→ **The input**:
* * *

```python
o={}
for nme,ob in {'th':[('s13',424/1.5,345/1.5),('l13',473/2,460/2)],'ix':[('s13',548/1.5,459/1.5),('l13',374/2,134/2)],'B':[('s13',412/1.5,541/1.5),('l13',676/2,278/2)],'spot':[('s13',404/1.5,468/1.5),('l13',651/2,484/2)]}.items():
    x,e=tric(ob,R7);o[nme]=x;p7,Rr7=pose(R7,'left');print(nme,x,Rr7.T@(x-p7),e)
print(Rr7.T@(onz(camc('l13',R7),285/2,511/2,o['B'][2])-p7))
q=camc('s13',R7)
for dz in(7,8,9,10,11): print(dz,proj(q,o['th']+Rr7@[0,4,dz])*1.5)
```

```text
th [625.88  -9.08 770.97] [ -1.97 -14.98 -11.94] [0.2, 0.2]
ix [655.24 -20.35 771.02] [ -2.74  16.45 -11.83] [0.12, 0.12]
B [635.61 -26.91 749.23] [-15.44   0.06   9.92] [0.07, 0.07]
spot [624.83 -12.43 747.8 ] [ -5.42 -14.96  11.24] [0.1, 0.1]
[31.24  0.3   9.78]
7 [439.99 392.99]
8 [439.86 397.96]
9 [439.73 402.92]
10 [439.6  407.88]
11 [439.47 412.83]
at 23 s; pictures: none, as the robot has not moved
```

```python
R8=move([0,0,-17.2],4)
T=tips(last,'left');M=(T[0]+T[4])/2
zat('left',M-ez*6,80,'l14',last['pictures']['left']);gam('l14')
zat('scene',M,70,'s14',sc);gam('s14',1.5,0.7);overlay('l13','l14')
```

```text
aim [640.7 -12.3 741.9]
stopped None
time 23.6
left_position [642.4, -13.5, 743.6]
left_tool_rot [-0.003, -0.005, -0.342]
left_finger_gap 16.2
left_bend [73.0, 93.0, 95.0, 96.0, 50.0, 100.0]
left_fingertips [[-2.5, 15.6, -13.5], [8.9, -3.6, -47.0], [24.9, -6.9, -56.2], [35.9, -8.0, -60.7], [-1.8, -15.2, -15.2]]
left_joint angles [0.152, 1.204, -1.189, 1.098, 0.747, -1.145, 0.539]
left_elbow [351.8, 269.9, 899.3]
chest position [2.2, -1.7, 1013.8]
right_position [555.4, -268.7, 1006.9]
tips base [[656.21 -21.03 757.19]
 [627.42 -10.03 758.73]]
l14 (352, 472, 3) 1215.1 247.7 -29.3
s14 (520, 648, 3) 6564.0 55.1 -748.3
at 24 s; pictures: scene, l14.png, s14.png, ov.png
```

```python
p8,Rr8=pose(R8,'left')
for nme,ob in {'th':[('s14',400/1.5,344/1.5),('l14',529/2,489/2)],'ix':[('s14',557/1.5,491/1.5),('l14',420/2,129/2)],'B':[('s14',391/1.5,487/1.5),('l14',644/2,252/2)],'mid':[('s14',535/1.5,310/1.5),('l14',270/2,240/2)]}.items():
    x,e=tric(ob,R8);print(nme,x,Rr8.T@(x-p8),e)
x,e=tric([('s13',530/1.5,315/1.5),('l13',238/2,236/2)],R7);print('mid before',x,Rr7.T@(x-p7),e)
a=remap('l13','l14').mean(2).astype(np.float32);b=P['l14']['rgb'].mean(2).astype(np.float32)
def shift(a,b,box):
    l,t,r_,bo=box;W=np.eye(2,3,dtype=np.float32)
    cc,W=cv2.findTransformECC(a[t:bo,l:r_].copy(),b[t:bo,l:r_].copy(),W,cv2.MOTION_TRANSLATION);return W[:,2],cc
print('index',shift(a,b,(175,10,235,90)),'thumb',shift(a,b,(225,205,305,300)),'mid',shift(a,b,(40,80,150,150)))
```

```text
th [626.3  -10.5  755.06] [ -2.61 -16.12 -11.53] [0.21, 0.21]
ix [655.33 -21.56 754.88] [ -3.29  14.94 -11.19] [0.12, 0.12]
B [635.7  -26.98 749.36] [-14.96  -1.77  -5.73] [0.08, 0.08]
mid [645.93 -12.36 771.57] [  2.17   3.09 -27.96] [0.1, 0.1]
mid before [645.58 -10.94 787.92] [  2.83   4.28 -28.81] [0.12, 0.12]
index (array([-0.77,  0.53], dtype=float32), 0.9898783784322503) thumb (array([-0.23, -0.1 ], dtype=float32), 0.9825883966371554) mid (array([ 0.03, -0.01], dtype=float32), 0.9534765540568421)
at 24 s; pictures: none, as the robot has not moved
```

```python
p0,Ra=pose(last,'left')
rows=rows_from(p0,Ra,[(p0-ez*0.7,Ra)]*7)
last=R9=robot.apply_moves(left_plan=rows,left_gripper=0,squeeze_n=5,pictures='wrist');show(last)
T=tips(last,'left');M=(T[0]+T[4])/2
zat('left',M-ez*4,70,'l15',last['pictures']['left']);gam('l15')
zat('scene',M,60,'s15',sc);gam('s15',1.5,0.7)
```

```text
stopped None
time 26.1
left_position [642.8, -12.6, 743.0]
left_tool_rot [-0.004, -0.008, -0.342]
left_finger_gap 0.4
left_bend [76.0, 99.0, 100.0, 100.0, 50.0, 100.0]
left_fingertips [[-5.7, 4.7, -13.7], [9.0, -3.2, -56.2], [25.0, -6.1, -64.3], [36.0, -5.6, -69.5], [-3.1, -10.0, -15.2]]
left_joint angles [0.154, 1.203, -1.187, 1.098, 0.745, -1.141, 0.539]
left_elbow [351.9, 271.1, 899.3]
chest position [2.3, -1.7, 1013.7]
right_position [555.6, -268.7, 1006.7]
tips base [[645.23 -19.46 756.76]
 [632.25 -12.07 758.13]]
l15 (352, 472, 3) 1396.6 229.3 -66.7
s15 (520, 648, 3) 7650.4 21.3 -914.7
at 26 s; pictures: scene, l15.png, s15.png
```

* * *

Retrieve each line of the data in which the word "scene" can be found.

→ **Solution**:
zat('scene',M,70,'s14',sc);gam('s14',1.5,0.7);overlay('l13','l14')
at 24 s; pictures: scene, l14.png, s14.png, ov.png
zat('scene',M,60,'s15',sc);gam('s15',1.5,0.7)
at 26 s; pictures: scene, l15.png, s15.png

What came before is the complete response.